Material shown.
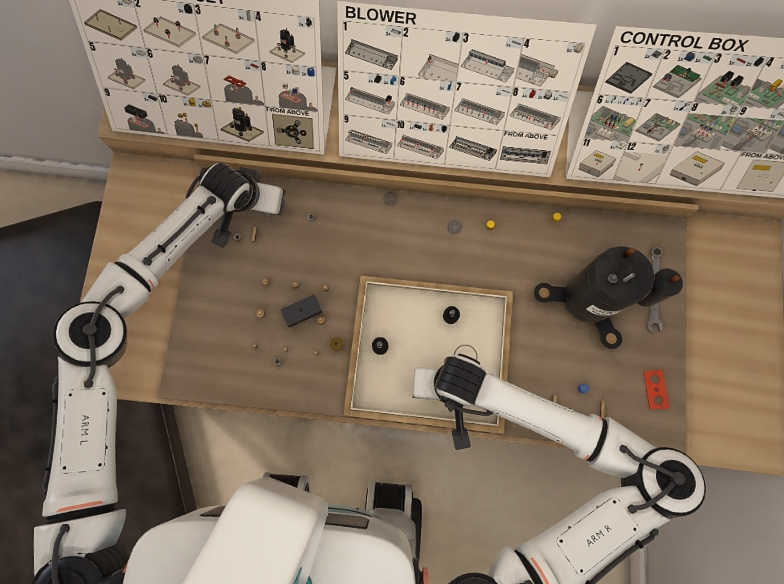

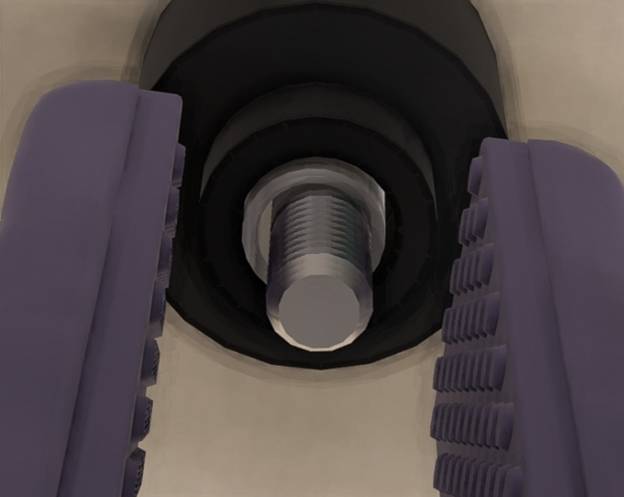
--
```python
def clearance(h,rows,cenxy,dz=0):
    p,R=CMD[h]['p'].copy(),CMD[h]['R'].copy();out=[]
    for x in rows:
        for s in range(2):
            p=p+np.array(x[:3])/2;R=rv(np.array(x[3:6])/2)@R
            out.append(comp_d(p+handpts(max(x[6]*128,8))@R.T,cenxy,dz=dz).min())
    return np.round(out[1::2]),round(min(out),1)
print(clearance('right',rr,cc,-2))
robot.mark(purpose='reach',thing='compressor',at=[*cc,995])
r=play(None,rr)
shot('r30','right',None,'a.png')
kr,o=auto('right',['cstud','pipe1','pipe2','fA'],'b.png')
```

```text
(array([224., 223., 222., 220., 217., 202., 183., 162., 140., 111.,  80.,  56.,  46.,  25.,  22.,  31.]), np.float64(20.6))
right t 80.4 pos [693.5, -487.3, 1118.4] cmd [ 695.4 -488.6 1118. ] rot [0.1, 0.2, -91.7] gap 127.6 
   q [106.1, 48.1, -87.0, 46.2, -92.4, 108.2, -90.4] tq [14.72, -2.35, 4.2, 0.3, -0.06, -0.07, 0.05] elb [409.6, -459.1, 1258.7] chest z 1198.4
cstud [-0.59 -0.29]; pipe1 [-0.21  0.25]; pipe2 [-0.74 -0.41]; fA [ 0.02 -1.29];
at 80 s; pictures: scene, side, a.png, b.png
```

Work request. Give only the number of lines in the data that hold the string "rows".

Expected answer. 2